When you reach the Dumagat village you'll have to park and take the extremely short walk through boulders to the Kinabuan waterfall basin (there's no need to be a hiker, just be careful). In the afternoon, the cold water will provide much needed respite. The waterfall itself is small and underwhelming to most, but a refreshing dip in its lovely pool is 5-star stuff. An increase in water volume can also form a couple of other falls flowing down the basin's walls. The Dumagat people are some of the extant indigenous Negritos in Luzon, forced to settle in the mountains after living a semi-nomadic life. They are significantly smaller, darker, and curly-haired... Another genetic treasure of our country that should never be taken for granted. In conclusion, the final destination is pretty neat but it's the journey getting there that's the highlight.
I'll wrap this up with some tips and reminders...
1. This trail is recommended for high clearance vehicles. If you're just going to San Andres with the intention to leave your car in order to hike and bike, any car will do. If you want to drive all the way to the Dumagat tribe and Kinabuan falls, you need an SUV. Anyone with one can do it. If you use your SUV as a family car or road trip mobile predominantly on pavement in an urban environment, why not try out a trail like this one? In stock form, your 4x4 SUV will be more than capable.

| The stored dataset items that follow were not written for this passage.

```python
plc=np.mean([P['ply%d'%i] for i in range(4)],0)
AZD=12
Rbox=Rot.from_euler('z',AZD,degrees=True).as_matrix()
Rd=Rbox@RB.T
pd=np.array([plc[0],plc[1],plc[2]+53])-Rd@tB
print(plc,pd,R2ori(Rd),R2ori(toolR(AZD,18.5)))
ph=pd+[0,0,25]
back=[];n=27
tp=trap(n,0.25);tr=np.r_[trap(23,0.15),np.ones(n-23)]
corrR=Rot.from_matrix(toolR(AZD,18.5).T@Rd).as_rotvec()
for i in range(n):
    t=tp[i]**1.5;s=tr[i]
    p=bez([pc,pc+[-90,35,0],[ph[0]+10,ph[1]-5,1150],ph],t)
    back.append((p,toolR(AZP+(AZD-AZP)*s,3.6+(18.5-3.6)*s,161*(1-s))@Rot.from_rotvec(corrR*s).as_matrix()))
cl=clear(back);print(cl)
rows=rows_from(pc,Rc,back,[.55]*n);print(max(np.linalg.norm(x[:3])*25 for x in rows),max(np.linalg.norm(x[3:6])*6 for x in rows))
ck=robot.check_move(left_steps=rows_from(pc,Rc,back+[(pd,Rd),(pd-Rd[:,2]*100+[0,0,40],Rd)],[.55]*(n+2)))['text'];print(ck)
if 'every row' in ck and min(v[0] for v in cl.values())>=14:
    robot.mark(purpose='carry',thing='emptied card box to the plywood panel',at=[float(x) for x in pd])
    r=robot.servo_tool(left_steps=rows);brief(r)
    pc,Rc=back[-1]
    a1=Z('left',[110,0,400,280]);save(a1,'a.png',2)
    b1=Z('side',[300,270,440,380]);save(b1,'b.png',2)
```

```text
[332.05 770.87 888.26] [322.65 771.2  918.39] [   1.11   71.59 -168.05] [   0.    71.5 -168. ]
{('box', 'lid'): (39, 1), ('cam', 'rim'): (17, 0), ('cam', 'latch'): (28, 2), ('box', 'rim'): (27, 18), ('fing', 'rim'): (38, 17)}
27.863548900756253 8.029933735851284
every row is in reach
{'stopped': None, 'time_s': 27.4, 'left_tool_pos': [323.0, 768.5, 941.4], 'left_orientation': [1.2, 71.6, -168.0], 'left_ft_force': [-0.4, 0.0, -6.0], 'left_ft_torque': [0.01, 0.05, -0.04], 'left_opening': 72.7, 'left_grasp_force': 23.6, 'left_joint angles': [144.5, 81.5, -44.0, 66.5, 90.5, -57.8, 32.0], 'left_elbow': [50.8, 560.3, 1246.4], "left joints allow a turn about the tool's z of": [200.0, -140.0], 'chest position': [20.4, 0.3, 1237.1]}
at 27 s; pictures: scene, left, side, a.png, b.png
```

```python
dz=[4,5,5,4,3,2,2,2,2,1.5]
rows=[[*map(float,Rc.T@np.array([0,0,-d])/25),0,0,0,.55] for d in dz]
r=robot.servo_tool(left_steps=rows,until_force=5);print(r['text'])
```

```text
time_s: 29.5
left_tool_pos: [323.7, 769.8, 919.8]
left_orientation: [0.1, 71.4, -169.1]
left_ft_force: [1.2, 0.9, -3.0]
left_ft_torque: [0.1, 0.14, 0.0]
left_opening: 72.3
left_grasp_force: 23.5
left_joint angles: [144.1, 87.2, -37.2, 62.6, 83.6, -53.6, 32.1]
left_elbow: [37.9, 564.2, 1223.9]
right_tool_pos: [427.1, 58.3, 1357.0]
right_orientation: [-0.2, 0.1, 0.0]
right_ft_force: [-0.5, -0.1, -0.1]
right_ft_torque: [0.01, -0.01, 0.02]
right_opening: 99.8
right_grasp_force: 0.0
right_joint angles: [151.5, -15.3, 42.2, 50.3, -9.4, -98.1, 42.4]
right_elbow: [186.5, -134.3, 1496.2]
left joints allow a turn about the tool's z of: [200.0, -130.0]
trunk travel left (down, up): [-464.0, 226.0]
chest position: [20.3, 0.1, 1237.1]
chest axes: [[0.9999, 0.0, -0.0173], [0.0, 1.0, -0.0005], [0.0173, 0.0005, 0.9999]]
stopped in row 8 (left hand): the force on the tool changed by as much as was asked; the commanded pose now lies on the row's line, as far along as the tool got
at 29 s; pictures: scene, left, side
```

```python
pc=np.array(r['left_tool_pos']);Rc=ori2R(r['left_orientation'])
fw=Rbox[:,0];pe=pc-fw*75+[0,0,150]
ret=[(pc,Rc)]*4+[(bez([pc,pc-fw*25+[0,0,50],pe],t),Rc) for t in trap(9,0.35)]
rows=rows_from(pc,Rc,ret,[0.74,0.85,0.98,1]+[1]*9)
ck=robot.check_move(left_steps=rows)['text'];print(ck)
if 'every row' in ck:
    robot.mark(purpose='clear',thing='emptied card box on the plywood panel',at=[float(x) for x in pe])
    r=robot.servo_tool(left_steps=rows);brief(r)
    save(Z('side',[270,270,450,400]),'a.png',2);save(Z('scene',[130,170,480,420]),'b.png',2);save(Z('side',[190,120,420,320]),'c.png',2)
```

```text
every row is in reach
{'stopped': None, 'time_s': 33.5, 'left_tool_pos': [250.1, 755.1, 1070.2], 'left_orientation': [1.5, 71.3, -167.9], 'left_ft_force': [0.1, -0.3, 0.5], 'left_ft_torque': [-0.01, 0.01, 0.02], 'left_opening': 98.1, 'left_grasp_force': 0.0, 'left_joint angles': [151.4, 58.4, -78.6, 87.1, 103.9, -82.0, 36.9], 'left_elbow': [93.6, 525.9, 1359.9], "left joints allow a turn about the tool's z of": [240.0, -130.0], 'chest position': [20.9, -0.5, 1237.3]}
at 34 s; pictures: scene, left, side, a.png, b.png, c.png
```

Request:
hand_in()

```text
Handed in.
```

2. Share the route and practice trail etiquette. You will be driving alongside mountain bikers, motocross riders, and locals on foot. Slow down when there are exposed people around you so you don't kick up dust into their eyes and lungs. Be considerate and always be the one to volunteer to give room. Watch your side mirrors too, even when it feels like you're alone. You might veer into two-wheelers that want to overtake; let them because they can carry more speed than you.
3. Be prepared, dress accordingly, and watch out for each other. Bring enough fuel for your vehicle and for your body. When you're not sure about the river crossings, rocks, or what's up ahead, have someone get out of the car to scout and help guide. Your wingman can even manipulate or move branches aside if you're fussy about your paint. You might also want to reinforce your front license plate, or remove it altogether. It may get lost.
4. Be respectful and kind to the locals. Don't haggle and be willing to pay fees for registration or parking. When suspecting extortion, calmly report a scam. If you want to go above and beyond expectations, bring some gifts. Outdoor groups organize charity events as a show of goodwill, but individuals don't need to join them in order to contribute. The Sta. Ines barangay hall will accept much needed school supplies and the indigenous people will appreciate toys and clothing--but practical things like medicine, footwear, and tools are invaluable to them. Show a little gratitude towards their accommodation of tourists. Despite the oppression and poverty they constantly have to suffer, they are still willing to share the natural splendors of their backyard.
5. Clean up after yourself. Even if you witness evidence of other people's ignorance and irresponsibility, do not follow suit and lead by example. Leave no trace and do your part in maintaining the picturesque environment.